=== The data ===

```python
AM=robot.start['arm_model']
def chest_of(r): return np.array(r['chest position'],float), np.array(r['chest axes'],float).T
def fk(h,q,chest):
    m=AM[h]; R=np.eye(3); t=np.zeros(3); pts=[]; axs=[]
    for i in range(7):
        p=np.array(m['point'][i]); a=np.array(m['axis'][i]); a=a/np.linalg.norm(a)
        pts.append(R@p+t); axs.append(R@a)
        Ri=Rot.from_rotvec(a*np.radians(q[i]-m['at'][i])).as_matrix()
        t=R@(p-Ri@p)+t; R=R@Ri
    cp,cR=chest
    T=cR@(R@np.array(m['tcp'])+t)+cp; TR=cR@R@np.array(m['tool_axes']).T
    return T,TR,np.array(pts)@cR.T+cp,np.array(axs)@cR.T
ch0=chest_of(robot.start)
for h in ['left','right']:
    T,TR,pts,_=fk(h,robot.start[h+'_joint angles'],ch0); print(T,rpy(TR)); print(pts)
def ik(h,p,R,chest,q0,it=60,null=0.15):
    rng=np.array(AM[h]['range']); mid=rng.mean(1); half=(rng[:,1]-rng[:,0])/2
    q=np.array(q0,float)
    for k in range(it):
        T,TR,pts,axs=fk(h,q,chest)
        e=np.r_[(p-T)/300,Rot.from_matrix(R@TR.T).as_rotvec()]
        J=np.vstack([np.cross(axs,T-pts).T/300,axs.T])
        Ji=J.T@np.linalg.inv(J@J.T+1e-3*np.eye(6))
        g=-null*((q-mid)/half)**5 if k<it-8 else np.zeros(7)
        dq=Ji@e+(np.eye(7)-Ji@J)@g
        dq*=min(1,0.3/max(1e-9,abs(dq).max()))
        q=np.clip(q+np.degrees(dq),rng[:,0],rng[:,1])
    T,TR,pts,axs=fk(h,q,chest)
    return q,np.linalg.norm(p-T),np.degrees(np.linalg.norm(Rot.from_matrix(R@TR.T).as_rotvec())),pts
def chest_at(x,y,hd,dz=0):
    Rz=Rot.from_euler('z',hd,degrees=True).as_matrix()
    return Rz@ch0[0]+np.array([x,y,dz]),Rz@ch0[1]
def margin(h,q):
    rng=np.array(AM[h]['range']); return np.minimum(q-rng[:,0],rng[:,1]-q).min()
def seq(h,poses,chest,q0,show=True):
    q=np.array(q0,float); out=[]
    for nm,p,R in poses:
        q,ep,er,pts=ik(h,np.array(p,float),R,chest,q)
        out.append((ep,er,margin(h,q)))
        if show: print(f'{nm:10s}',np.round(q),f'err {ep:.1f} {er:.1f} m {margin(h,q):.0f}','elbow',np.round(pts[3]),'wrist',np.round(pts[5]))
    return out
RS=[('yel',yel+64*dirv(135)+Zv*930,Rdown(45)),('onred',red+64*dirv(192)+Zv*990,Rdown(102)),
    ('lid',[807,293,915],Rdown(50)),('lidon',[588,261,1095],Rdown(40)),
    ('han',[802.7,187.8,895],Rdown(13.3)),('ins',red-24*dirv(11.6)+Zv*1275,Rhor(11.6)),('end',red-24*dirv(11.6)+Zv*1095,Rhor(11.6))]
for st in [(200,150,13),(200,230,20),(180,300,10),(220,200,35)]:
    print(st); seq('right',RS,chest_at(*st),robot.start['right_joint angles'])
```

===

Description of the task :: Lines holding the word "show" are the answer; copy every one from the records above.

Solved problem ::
def seq(h,poses,chest,q0,show=True):
        if show: print(f'{nm:10s}',np.round(q),f'err {ep:.1f} {er:.1f} m {margin(h,q):.0f}','elbow',np.round(pts[3]),'wrist',np.round(pts[5]))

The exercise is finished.